A dozen artists from Europe, North America and South Asia will deploy their artworks at outside areas across the Coachella Valley.
COACHELLA VALLEY, CA — Organizers of Desert X, a biennial outdoor art exhibition in the Coachella Valley, announced Monday the artists who will participate in the fourth edition of the site-specific display opening in March.
A dozen artists from Europe, North America and South Asia will deploy their artworks at outside areas across the Coachella Valley from March 4 until May 7, according to a statement from Desert X.

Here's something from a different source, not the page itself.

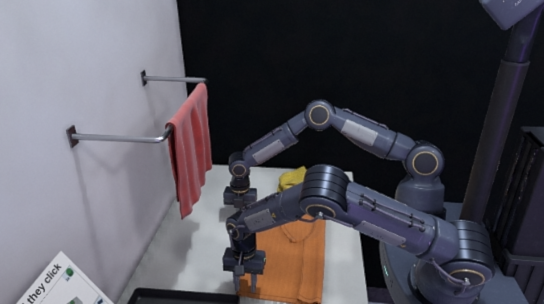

“There’s a saying attributed to the Kwakwaka’wakw nation that a place is a story happening many times,” said Desert X’s Artistic Director Neille Wakefield in a statement. “This idea of place as the multiplicity of stories flowing through it is central to Desert X. Artists are an essential part of this understanding and the ideas they bring to it irrigate our perception of place, nourishing the narratives already there and propagating those that have yet to be told.”
Participating artists who will present immersive works including sculpture, painting, writing architecture, design, film, music, performance, choreography, education and environmental activism are:
— United Kingdom-based artist Rana Behum with “Chainlink,” a structure appearing as a shimmering pyramidal haze of color or a chain link fence floating above the desert floor and spread across the valley.

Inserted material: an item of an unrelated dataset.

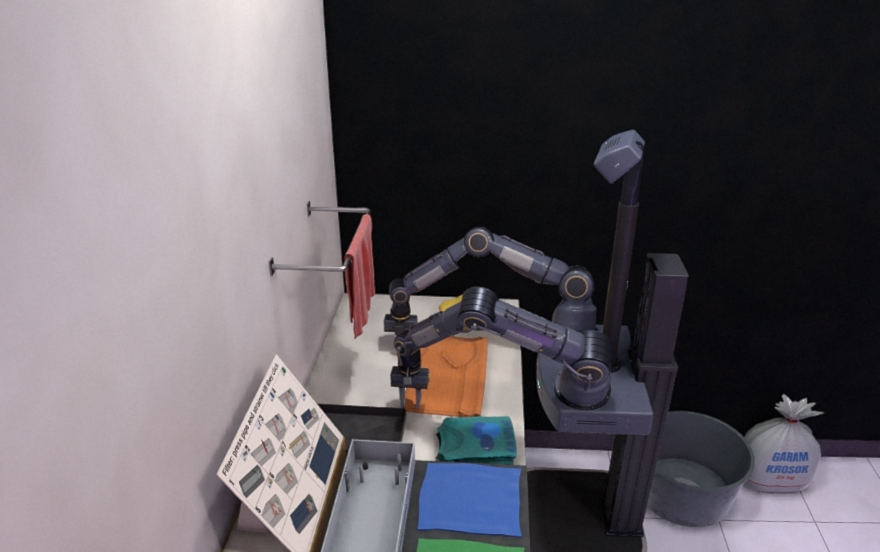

— United States-based artist Lauren Bon with “The Smallest Sea with the Largest Heart,” a poetic object to remind viewers of society’s capacity to destroy, their connection to water, and that the desert was once a sea.

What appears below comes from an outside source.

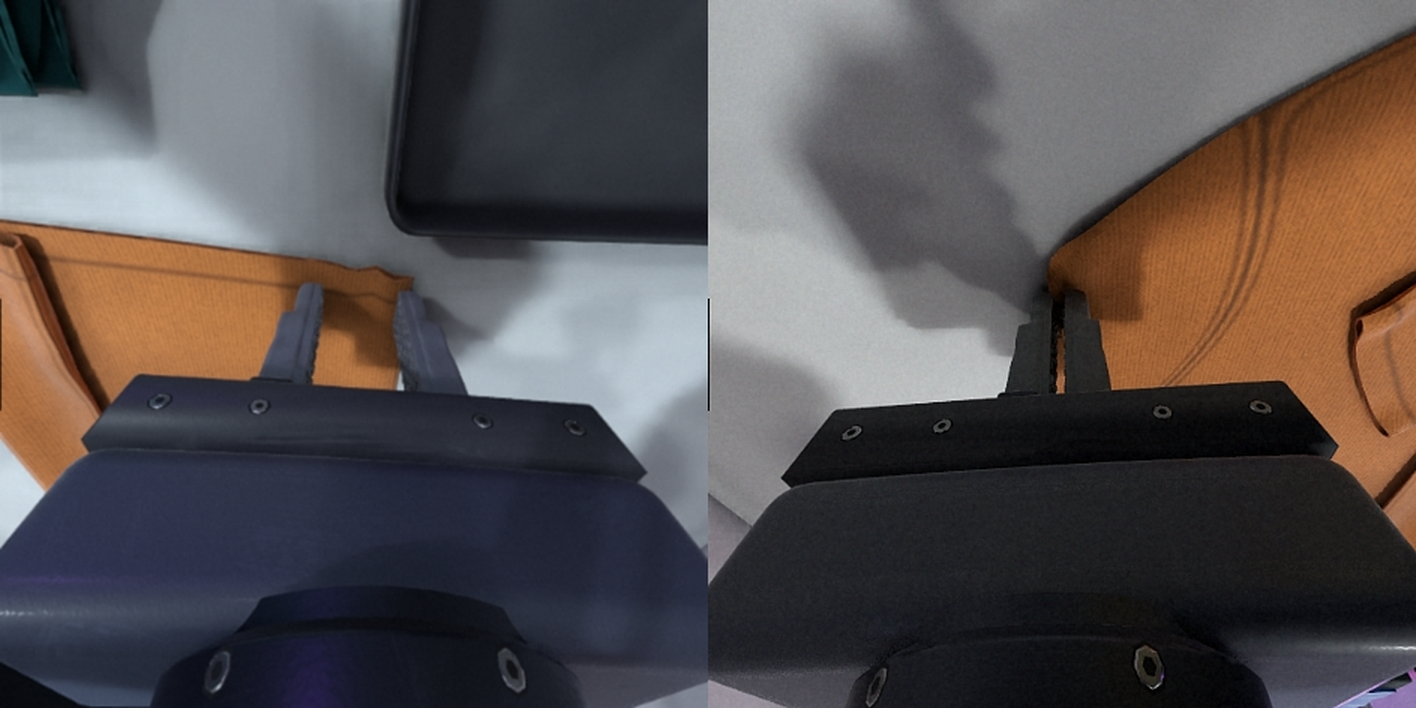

— U.S.-based rancher, artist and educator Gerald Clarke with “Immersion,” a giant board game with a goal to reach the center by answering questions about the traditions and histories of the Cahuilla Indians and other sovereign cultures.
— Mexico-based artist Paloma Contreras Lomas with “Amar a Dios en Tierra de Indios, Es Oficio Maternal,” a Western-meets-scifi, audio-visual tour of a landscape featuring a dated car screeched to a halt and an array of tangled limbs from two mysterious characters, in an effort to push back at the violent male gaze of the landscape.
— U.S.-based artist Torkwase Dyson with “Liquid a Place,” which is part of an ongoing series that features a sculptural installation that engages people as liquid beings seeking new forms.
— Mexico-based artist Mario Garcia Torres with “Searching for the Sky (While Maintaining Equilibrium),” a herd of mechanical bulls designed to make people fall and becoming a macho celebration of failure.
— United Kingdom and India-based artists Himali Singh Soin and David Soin Tappeser with “Namak Nazar,” immersive audio-visual environments inviting people to think through ecological loss and the loss of home.
— U.S.-based artist Matt Johnson with “Sleeping Figure,” a cubist rendition of classical odalisque featuring shipping containers and the harem to which they belong.
— U.S.-based artist Tschabalala Self with “Pioneer,” an equestrian statue serving as a visual representation of the birthright and place of Native and African American women within the American landscape.
— Bangladesh-based artist Marina Tobassum with “Khudi Bari,” a modular mobile home that is low cost, durable, and can be assembled and disassembled to address the role of design amidst the world’s climate conditions.
— Mexico-based artist Hector Zamora with “Chimera,” a performative action transforming street vendors into walking sculptures made of balloons to question the everyday uses of materials and functions of space.